Dans un français approximatif, Wikipédia nous informe que J-C. Gakosso était « Maître de Conférences, spécialiste du journalisme à l’ Université Marien Ngouabi de Brazzaville. En 1995 il a critiqué une loi votée par la presse l’ Assemblée nationale , accusant le gouvernement de « travailler à restreindre la liberté de presse". »

En clair il dénigre la dictature tout en soutenant un pouvoir qui s’essuie actuellement les godasses sur la liberté de la presse. Mais alors cet universitaire est doublé d’opportuniste !

Il est, dit-on également, écrivain. Il a commis un ouvrage : « La nouvelle presse congolaise -Du goulag à l’agora » Le Congo de Sassou, avec sa presse muselée, il eut été préférable de dire : de l’agora au goulag. C’est plus conforme à la réalité congolaise actuelle.

Il a ensuite préfacé un ouvrage collectif « Héritage de la musique africaine dans les Amériques et les Caraïbes »

Est-il capable de faire une introspection pour pondre un livre sur sa longue expérience au gouvernement ? (Il est à la Culture depuis Aimée Gnalli Mambou). Vous voulez rire. Ce n’est pas en préfaçant un ouvrage ou en réalisant un démagogique essai sur la presse congolaise qu’il pourra prétendre au Renaudot. Soyons sérieux ! N’est pas Alain Mabanckou qui veut…
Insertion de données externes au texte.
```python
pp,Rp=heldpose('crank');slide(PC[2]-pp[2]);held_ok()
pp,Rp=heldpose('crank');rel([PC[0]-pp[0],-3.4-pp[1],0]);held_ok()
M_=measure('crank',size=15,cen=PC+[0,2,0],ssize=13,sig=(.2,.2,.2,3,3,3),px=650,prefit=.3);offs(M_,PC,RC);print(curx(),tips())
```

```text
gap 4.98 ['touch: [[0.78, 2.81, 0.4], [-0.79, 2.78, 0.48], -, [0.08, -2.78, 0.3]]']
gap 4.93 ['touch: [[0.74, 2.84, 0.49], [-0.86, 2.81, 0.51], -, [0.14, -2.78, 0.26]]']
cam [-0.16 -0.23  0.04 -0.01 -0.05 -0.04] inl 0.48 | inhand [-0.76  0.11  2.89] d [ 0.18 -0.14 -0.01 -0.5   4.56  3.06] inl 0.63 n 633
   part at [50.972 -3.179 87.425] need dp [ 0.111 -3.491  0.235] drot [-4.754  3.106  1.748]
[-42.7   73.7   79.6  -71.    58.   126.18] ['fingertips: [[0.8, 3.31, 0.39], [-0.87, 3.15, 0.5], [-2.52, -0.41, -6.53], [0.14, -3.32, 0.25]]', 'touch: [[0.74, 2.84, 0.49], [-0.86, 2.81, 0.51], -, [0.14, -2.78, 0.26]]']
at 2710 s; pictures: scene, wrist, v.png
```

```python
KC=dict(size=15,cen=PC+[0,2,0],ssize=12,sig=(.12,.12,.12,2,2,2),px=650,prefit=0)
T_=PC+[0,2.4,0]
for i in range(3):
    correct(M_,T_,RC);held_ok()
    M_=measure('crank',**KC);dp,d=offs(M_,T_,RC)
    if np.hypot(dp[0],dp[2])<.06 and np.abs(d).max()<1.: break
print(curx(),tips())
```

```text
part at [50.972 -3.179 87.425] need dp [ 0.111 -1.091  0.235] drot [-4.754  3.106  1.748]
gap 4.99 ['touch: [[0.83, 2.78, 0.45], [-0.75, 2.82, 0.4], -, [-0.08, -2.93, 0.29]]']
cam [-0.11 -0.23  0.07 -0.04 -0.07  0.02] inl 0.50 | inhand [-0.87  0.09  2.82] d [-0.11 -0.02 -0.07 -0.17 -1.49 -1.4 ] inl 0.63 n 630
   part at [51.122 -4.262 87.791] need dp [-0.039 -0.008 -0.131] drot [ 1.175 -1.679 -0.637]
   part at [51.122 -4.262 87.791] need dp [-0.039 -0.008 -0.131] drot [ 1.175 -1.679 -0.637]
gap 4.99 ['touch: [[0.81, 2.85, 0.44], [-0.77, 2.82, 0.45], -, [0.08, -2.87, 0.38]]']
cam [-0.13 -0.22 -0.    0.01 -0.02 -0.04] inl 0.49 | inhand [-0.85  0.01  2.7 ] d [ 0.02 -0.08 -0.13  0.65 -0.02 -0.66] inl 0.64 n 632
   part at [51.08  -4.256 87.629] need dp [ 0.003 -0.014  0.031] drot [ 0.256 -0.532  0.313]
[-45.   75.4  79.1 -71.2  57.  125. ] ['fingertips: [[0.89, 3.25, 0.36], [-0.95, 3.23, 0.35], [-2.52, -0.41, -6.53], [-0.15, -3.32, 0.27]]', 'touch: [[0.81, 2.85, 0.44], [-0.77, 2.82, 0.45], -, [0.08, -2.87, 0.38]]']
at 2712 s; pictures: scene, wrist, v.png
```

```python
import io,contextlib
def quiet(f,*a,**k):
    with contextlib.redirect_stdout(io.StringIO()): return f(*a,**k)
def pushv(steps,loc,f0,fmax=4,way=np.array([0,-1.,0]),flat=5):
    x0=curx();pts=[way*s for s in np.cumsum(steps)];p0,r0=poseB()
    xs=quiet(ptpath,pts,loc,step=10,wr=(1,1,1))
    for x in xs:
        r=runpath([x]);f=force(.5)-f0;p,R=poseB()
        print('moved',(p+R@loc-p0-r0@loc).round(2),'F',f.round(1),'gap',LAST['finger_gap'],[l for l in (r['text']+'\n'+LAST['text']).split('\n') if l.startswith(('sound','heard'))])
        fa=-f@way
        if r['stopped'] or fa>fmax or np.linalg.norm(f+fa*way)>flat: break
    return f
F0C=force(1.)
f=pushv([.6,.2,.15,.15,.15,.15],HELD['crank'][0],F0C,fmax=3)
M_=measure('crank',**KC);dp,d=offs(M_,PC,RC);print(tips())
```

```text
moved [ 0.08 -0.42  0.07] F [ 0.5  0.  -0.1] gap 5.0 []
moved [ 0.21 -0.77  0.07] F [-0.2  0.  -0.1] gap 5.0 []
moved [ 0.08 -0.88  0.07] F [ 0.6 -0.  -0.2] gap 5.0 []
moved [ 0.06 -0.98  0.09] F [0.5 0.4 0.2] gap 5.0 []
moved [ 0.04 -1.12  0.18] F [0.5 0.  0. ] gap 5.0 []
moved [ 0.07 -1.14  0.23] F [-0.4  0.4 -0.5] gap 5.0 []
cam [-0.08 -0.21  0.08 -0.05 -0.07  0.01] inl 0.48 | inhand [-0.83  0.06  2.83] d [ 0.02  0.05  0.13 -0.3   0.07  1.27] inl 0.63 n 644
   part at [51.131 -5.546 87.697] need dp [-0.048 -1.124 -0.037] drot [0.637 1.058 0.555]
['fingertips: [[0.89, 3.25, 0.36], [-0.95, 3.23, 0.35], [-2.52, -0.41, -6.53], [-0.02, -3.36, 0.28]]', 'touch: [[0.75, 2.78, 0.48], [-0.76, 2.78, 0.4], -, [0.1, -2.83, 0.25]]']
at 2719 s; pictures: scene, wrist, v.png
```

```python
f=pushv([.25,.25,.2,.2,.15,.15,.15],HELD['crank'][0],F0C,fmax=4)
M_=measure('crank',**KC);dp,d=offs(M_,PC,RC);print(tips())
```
Non, « comme un poisson dans l’eau »Jean-Claude Gakosso se sent bien au gouvernement. « J’y suis, j’y reste » semble-t-il dire dans sa macabre allocution au cimetière du centre-ville.

Plaque commémorative

Ne lui demandez donc pas de jouer les héros stendhaliens en démissionnant. Lugubre comme savent l’être les héros staliniens, il compte ériger une plaque en mémoire des victimes du Fespam… à défaut de créer une commission d’enquête sur la tragédie du Stade Eboué. Pas fou le bonhomme. A quoi bon prendre le périlleux risque de scier la branche sur laquelle il est assis.

Lire des épitaphes est un domaine dans lequel le pouvoir de Sassou est en train d’acquérir ses lettres de noblesses. On peut tout reprocher à Sassou sauf l’amour qu’il met dans l’art de donner des obsèques de luxe aux Congolais qui lui doivent la mort. On l’a vu s’investir avec un rare humanisme dans la tragédie du CFCO. On l’a encore vu cette semaine après le drame d’Eboué. Sassou aime les Congolais, morts ou vifs, de préférence morts. Dieu merci, la providence lui a donné un Bossuet nommé Jean-Claude Gakosso. Il récite les requiem avec brio même s’il n’arrive pas à la cheville d’André Malraux, son célèbre homologue dont les bandes sonores continuent de donner la chair de poule aux auditeurs de France Culture.